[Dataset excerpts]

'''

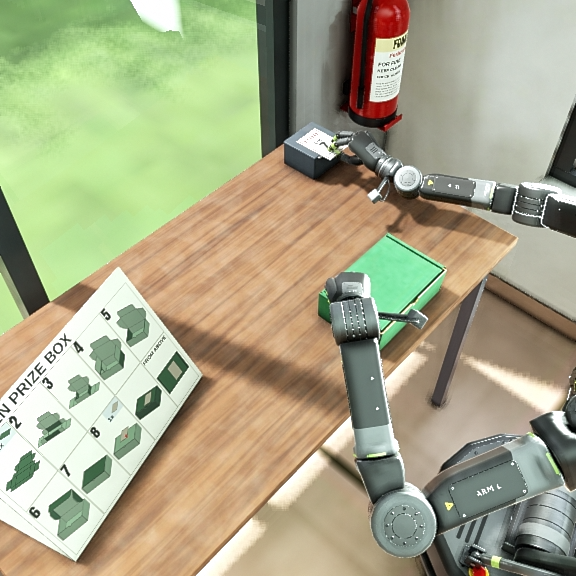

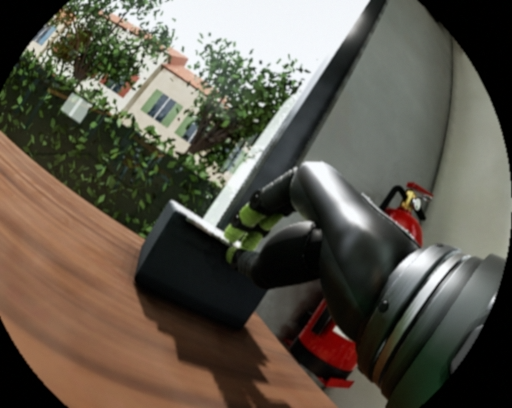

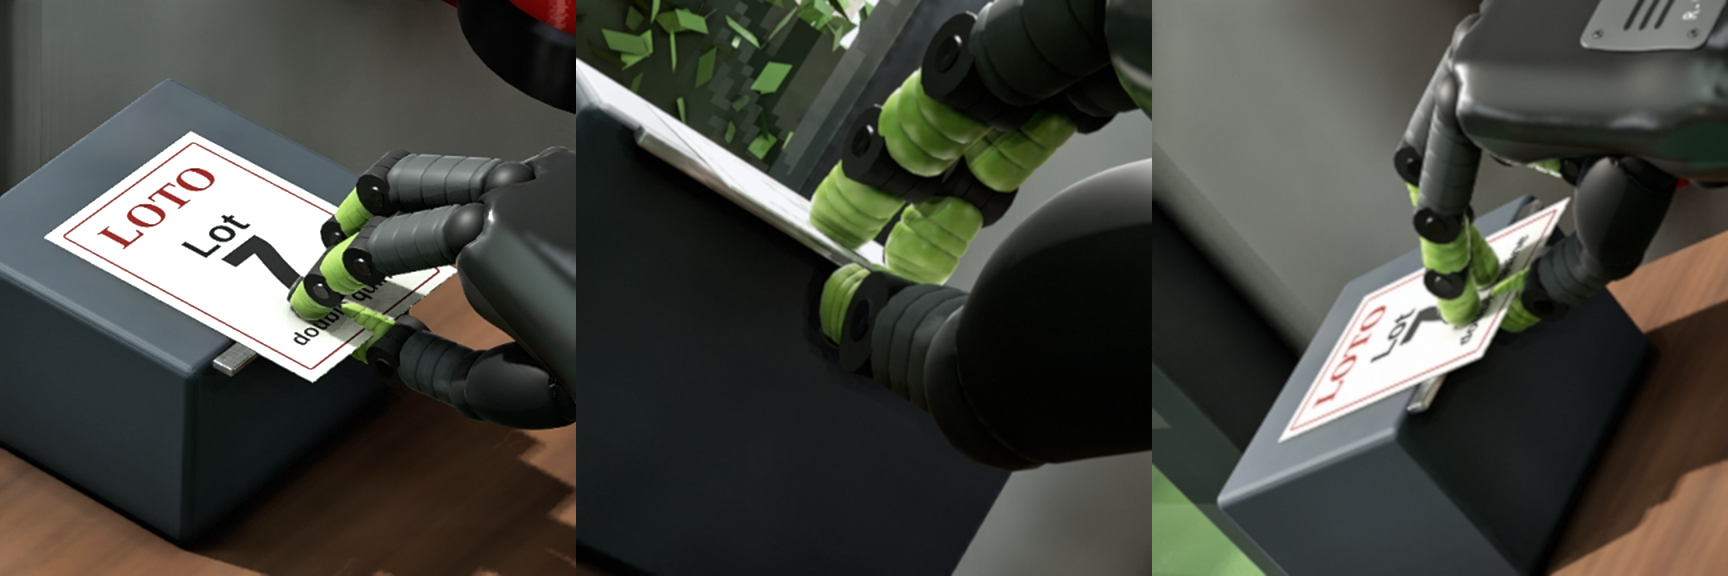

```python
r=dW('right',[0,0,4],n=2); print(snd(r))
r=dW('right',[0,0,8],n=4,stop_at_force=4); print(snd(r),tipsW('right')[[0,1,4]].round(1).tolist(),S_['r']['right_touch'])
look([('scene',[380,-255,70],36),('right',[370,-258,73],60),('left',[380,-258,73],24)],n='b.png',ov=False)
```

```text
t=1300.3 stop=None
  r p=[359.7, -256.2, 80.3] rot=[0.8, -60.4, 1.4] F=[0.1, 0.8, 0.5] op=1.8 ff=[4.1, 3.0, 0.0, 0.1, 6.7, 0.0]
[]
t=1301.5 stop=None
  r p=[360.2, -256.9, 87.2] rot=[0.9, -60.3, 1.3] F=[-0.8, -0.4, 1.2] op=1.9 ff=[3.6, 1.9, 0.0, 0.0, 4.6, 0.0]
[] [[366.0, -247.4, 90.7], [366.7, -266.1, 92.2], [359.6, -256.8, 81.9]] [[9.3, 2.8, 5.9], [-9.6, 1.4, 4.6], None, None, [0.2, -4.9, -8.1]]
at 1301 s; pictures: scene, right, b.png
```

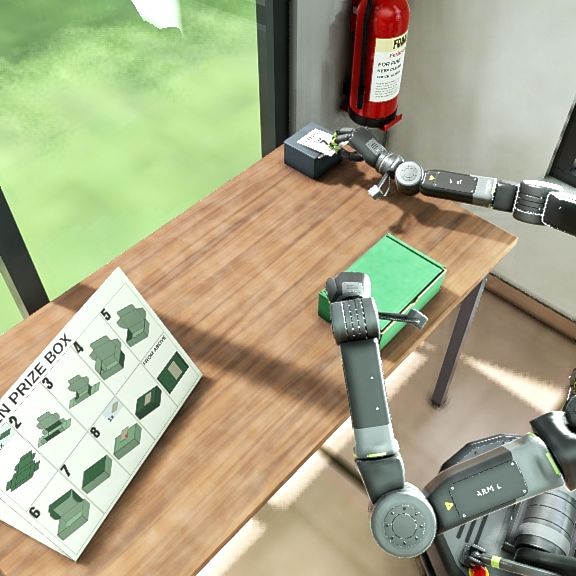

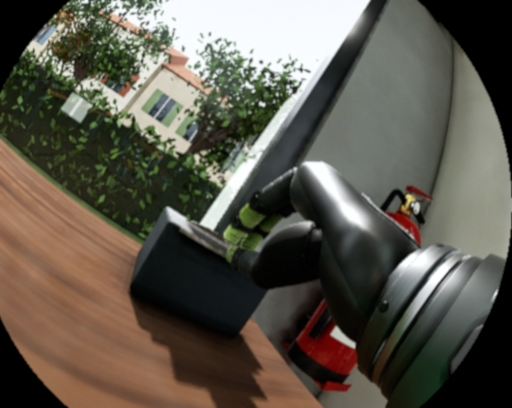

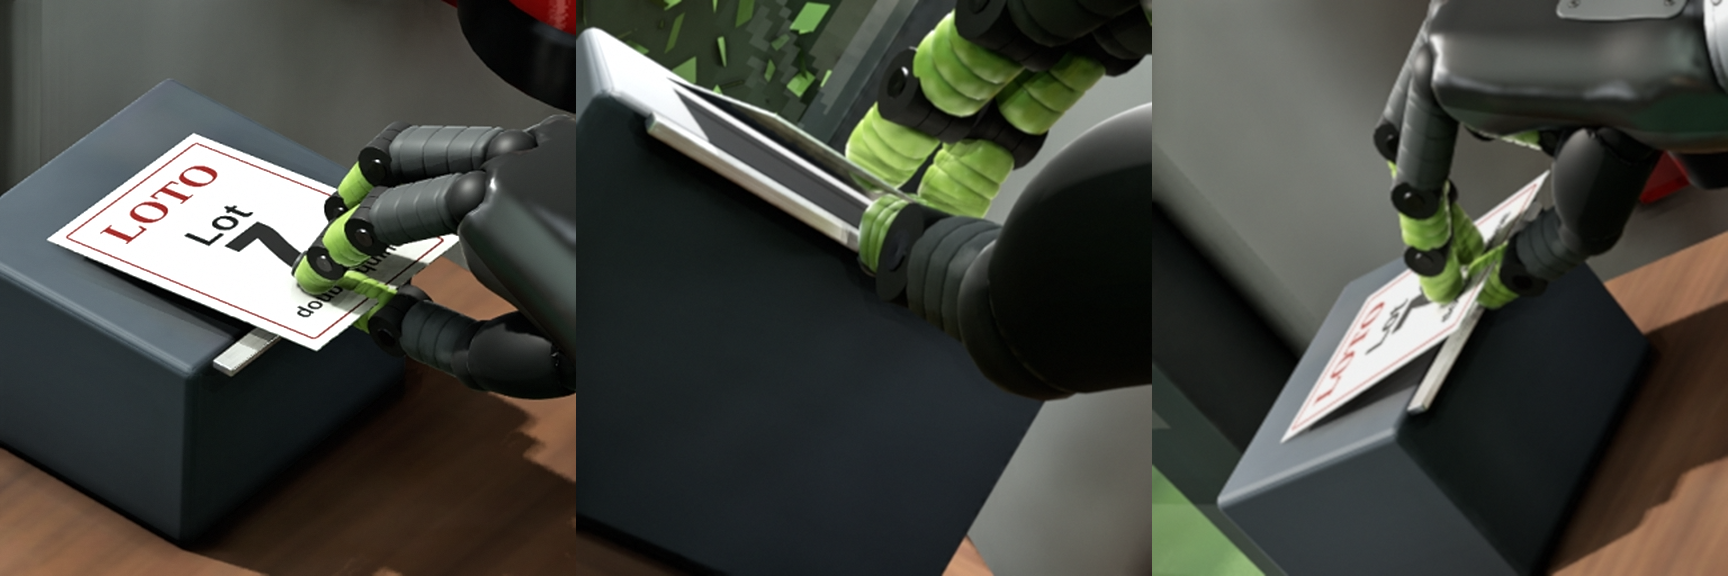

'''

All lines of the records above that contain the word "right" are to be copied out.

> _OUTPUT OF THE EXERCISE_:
r=dW('right',[0,0,4],n=2); print(snd(r))
r=dW('right',[0,0,8],n=4,stop_at_force=4); print(snd(r),tipsW('right')[[0,1,4]].round(1).tolist(),S_['r']['right_touch'])
look([('scene',[380,-255,70],36),('right',[370,-258,73],60),('left',[380,-258,73],24)],n='b.png',ov=False)
at 1301 s; pictures: scene, right, b.png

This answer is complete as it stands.